I like to think of him as one of the best-kept secrets of the area as well as one of the most interesting people I know. He used to work out of a small office next to washington square, but now has an office in a ritzy lake oswego neighborhood. Dont let that put you off tho, he is super nice and very very good at what he does. Visiting his office is a blast because he always has some crazy story to tell about his time with the blazers, army, or other world travels. Highly recommended.

<broken link removed>


No way! I work in this building, thanks!
 
I'd been wearing glasses since I was 10 years old and ended up having cataract surgery on both eyes two years ago. Best thing I've ever done. Now I just wear reading glasses and don't need glasses at all for driving or normal vision. My distance vision isn't perfect, but good enough to where I'm in no hurry about getting contacts again. It literrally changed my life.
 
The bad news is that your eyesight will probably keep changing in that direction for another 20 years, requiring new prescriptions. It doesn't happen overnight.

Once your eyes stabilize, you can have lasik surgery. Mine is what they call monovision. My right (dominant) eye is 20/20. My left eye is 20/60 - slightly nearsighted - deliberately. That means I can see at distance and also see closeup. Since vision is "additive" in the brain, I don't notice that one eye is always slightly blurry. I see better now than I did as a kid and no glasses needed.
 
Ok guys,

I'm only 37, but when your eyes go from 20-10 to 20-15 to 20-20 inside of 4yrs...and now I think they are worse than that.

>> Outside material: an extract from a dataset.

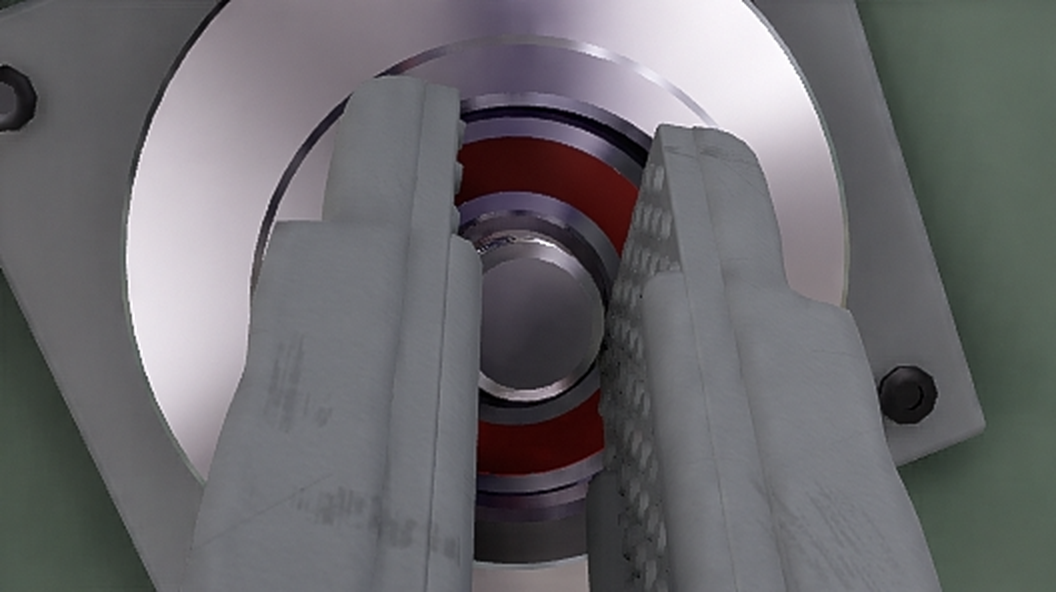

Anyone know of a good eyedoc anywhere from Albany to Portland?

Symptoms: Eyes are getting tired real quick. Doesn't matter whether it's both eyes open or one eye closed. Saturday I was at the range with my AR15 and things were managable at 25yds. Front sight in focus, rear sight "ok", target "ok". At 100yds. front sight "ok", rear sight "poor", target a blurry blob.

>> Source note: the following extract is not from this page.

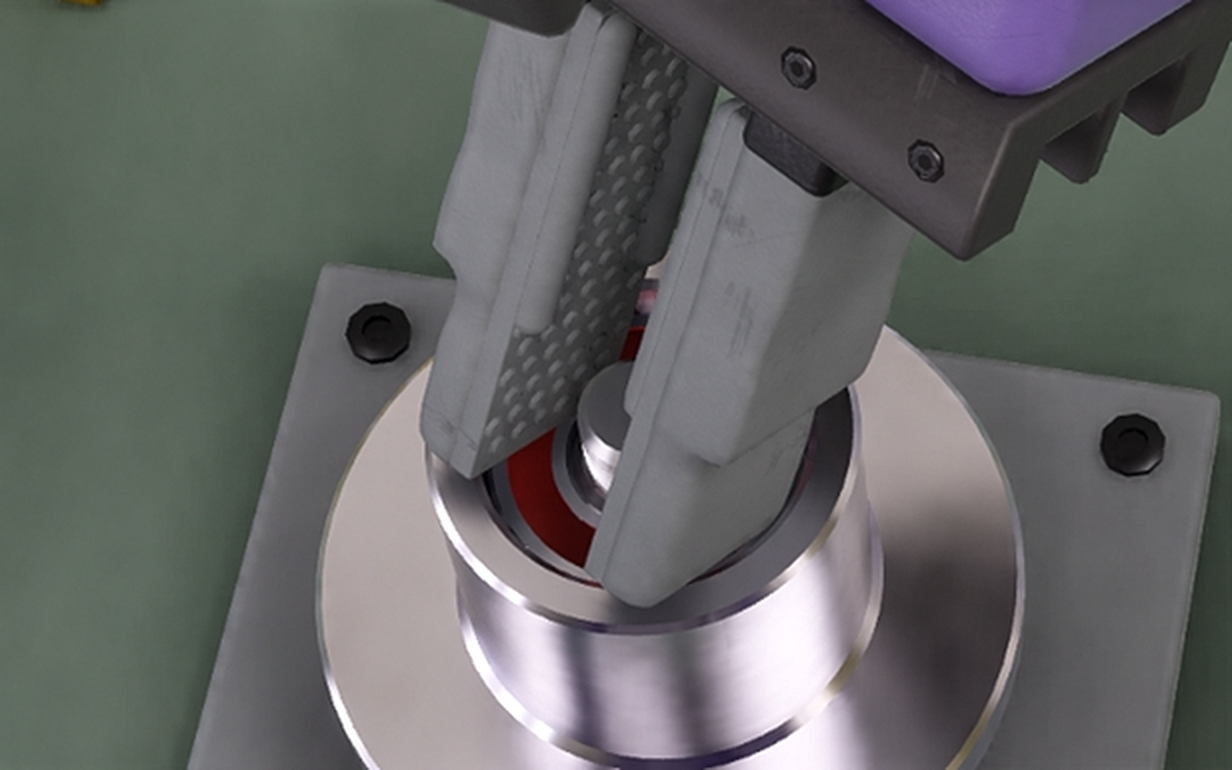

I don't know any good eye docs, but that is exactly how mine started to go. At about 36 it was 20/10, 20/15, 20/20 and now (at 42) 20/30 and hard to focus. I now have a set of glasses that helps, but they are wanting to put me in bifocals next. Really sucks.
 
I would like to say thanks for the "IN" sight, but I don't look forward to getting older.

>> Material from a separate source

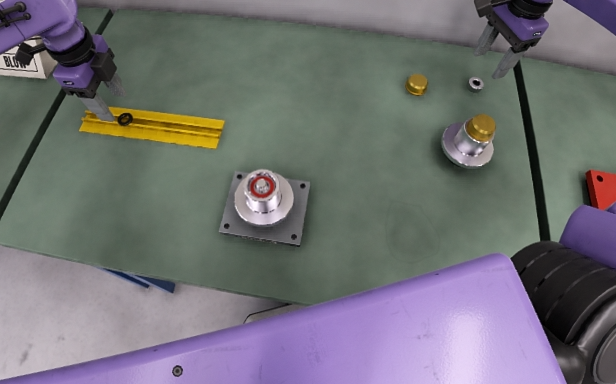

Well getting older is better than the alternative... I know what ya mean though. I was born 9 weeks early and due to the oxygen that I recieved as an infant my eye sight has been a problem my entire life. I am near sighted but without my glasses I cant read the words Im typing on the computer. My eye sight has started to stabalize and I am working on getting laser surgery.
 
As a semi-relevant side note, in Russia, one is actually required to pass an examination by an eye doctor before they're allowed to own a gun.

...A ton of other restrictions apply as well.
 
As a semi-relevant side note, in Russia, one is actually required to pass an examination by an eye doctor before they're allowed to own a gun.

...A ton of other restrictions apply as well.

Then again, I bet bribing the clerk for a gun license there costs less than a CHL does here.
 
Then again, I bet bribing the clerk for a gun license there costs less than a CHL does here.

Oh, you'd think so, but it's more complicated than that! You also have to get a criminal and psychological background check, provide evidence that you have a secure, lockable way to store the gun in your home, you must also be an active member of an officially recognized hunting club if it's a long gun, so that's either a lot of paperwork and hoop-jumping or bribes really add up, and then you may run into the misfortune that somewhere in the process is an honest and ethical person and you'll get declined. In practice, I believe most people do get declined. Handgun ownership isn't allowed at all, except by those who were given one as an award for military service.

But now we're straying from the topic at hand. To bring it all back, I guess, be glad that here the eye doctors can help you see well enough to shoot, rather than deciding whether or not you get that right at all.